Firstly, any furling sail will be less efficient, that stands to reason, you simply cannot roll up a 3 dimensional complex surface in two dimensions. The longer the foot on a jib, the worse the furled shape. On a main sail without a roach you are sacrificing SA and the top of the triangle behind the mast is made less effective by turbulence over the ever shorter cord..

Secondly, any furling system adds weight aloft, question is how much?
On a 40' boat the main weighs about 15kg and the furler around 18kg with a combined VCG of 7.3m. This gives us a negative moment of 249 kg/m. In a masthead rig with an additional furling genoa it would be twice that, i. e. 500kg/m or 3600ft/pounds in old money. To compensate you would have to add 393 kg to your ballast.
Now you could argue that you still need your sails to go anywhere, so in this case a non-furling main would weigh 18kg less or have 153kg/m less heeling moment. The real issue comes when the yacht is proceeding with both genny and main furled, in high winds under trysail and storm jib, just when you really would want to keep all that weight low. In a 40' boat, sails and furling gear account for 20% of the total weight of the rig, of this the furling gear alone accounts for 70%.
On smaller boats, that are inherently less stable, the figures are less favourable still.

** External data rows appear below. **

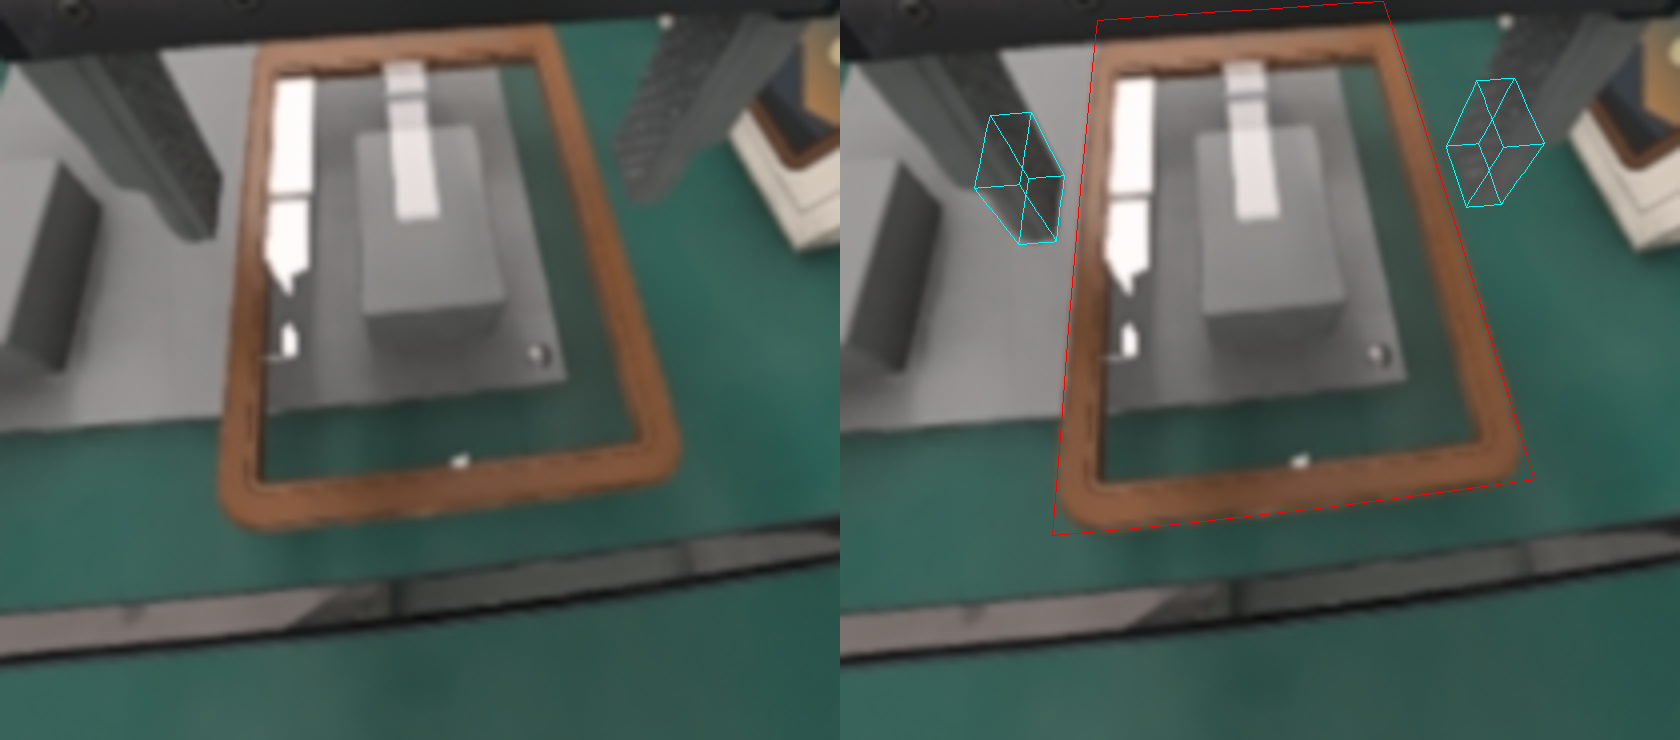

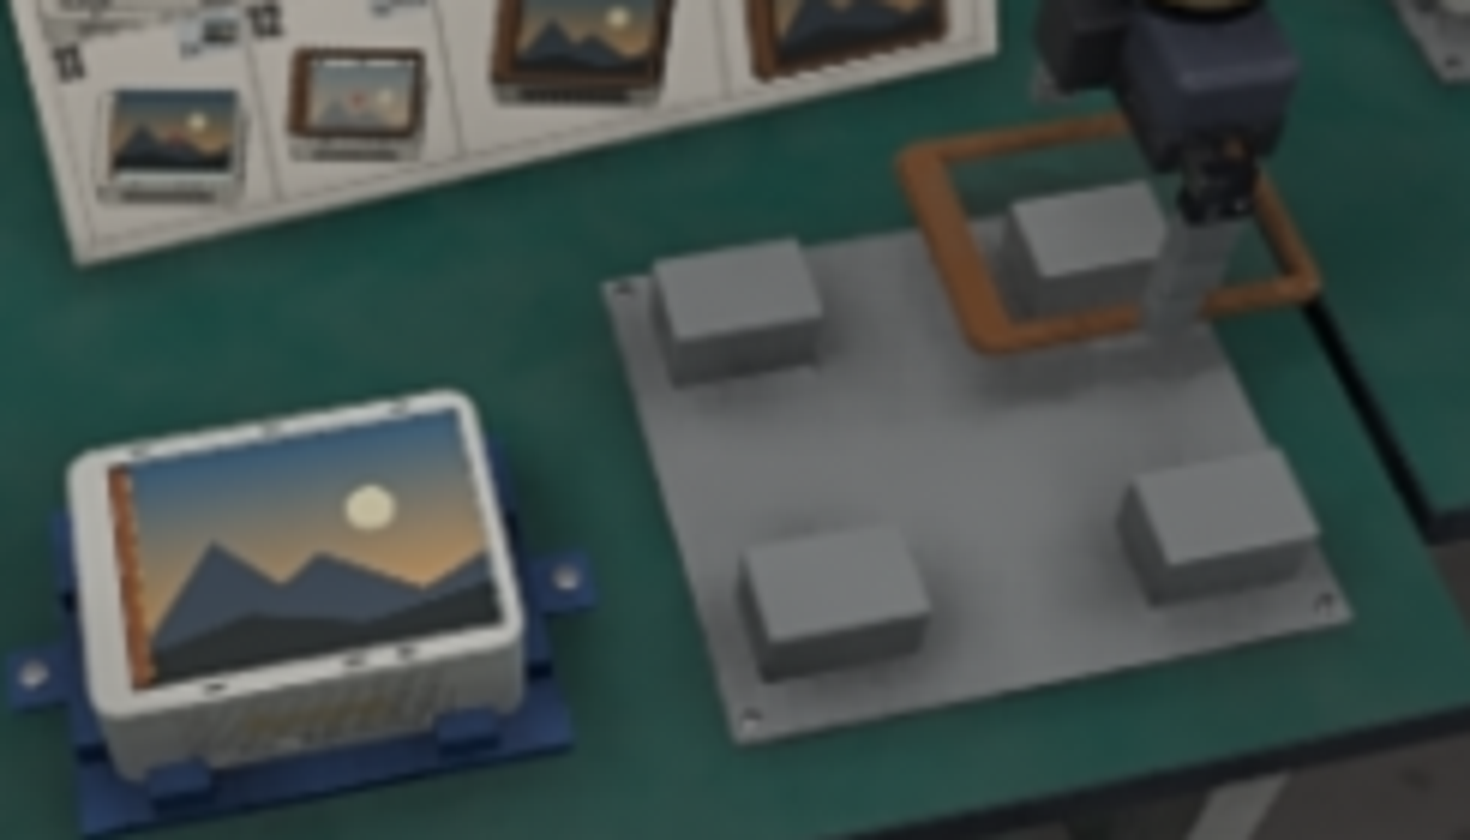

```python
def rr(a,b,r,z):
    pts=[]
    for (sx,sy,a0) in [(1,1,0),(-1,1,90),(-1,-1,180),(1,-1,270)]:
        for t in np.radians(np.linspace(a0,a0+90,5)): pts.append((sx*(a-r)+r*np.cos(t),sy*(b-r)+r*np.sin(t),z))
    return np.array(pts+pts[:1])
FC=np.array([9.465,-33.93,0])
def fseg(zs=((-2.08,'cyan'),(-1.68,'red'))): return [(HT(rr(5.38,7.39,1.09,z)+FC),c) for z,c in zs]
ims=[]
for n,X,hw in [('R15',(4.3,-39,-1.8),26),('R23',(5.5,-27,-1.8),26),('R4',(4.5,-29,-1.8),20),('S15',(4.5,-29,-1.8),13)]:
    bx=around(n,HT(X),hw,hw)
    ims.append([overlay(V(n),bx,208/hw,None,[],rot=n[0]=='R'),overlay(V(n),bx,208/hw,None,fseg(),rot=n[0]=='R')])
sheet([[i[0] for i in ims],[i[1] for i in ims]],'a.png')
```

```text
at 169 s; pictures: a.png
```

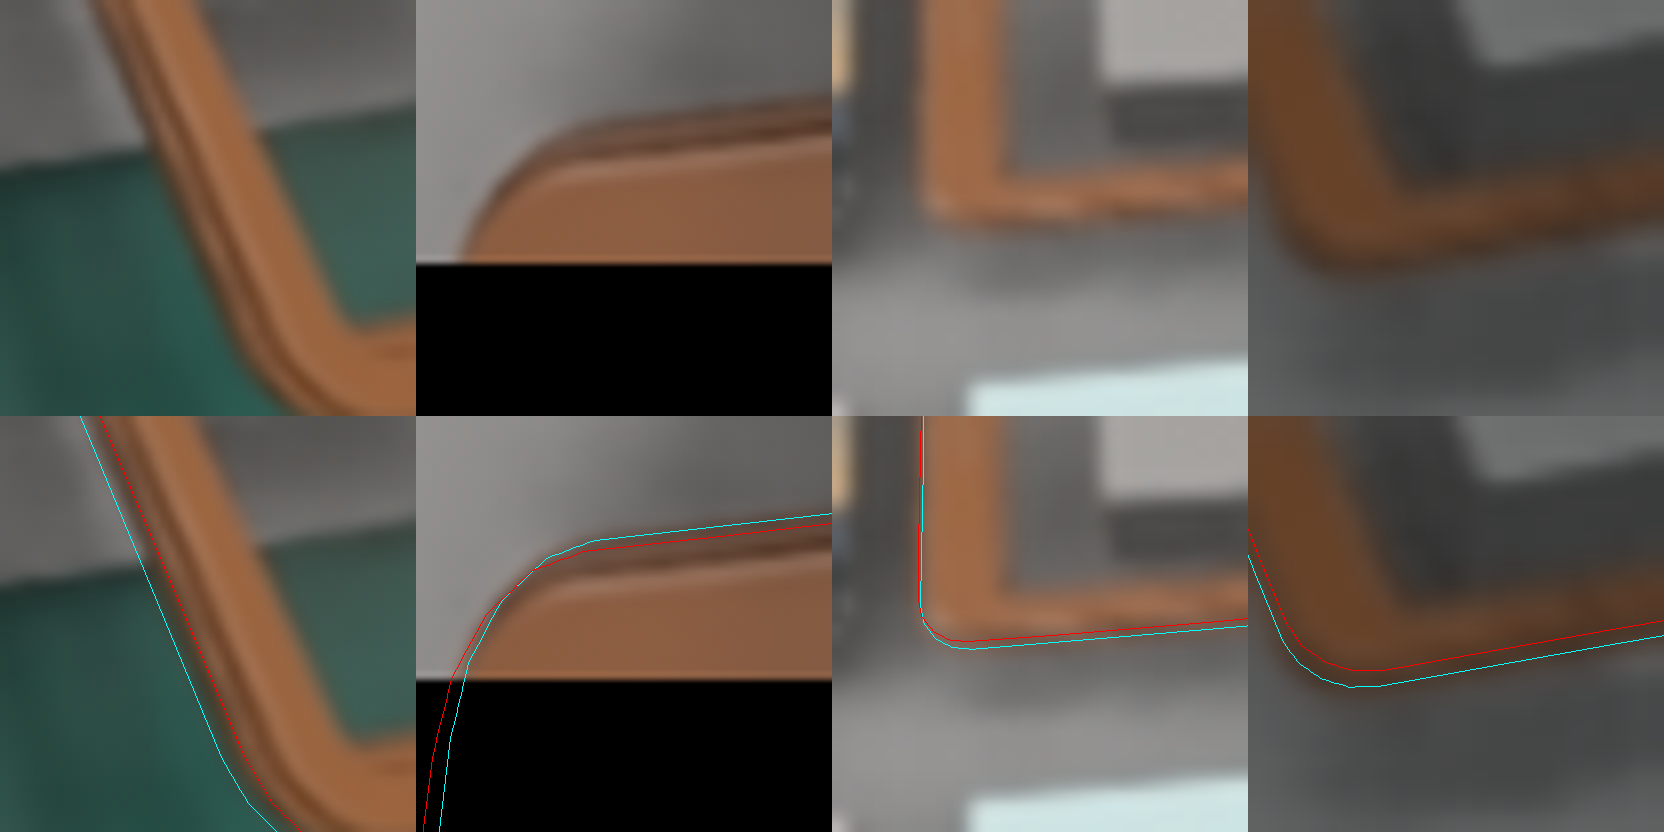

Does that mean we cannot design a boat that can stand up to it's furling gear? Of course not, it is just another thing to consider that doesn't contribute to stability or performance (As I had said, no more no less).

So, can we trust the designers, builders or the RCD for that matter? Just take published displacement figures for example. Displacement is the single most important figure governing performance, comfort and safety, yet there is absolutely no consensus on what that actually means: design weight, building weight (usually and at times considerably more than designed), empty weight, half load, cruising load and if so coastal or offshore, and then there is liveaboard? Now that boats "appear" to be getting lever lighter, the BA/D ratios are also getting lower and with the entire industry remarkably coy about disclosing real figures, one does have to wonder.
On the up-side: most rigs are designed with formidable safety factors, most sailors never go offshore or sail in adverse conditions and most boats, statistically counting, are only ever moved three days a year.
 
I have sailed quite some distance on a 42 ft boat with an in-mast main, but an external trach fitted just to one side of the sail slot for the inmast main. We used a fully battened slab-reef main for racing on the external track, and for cruising or heavy weather just used the internal furling one
Please let me know the detail on " fully battened slab-reef main on the external track" because I'm considering the parallel usage, a fully battened main on external track as primary, and in-mast furling as secondary.
Currently, the latter only on an old 34ft yacht with Selden mast.
 
This may be a numpty question, but is it possible (and financially viable) to convert an in-mast furling (1980's selden) mast back to using conventional sails? I am not comfortable with the idea of old in mast furling systems for an extended cruising boat, but one of the otherwise desirable boats that I am looking at has in-mast furling. Changing the mast would, I suspect, be excessively expensive.

Neil,
I had an EasyReef bolt on furling system converted back to slab reefing after if failed (was nearly 30 years old). This was a fairly simple procedure as the original mast lay underneath with the right slots for the mainsail. The main expense was the new sail. As you said, a new mast is very, very expensive. Try talking to Allspars (branches in Plymouth and the Solent) and I am sure they will be able to help with your identifying your mast as they are Selden agents. Good luck.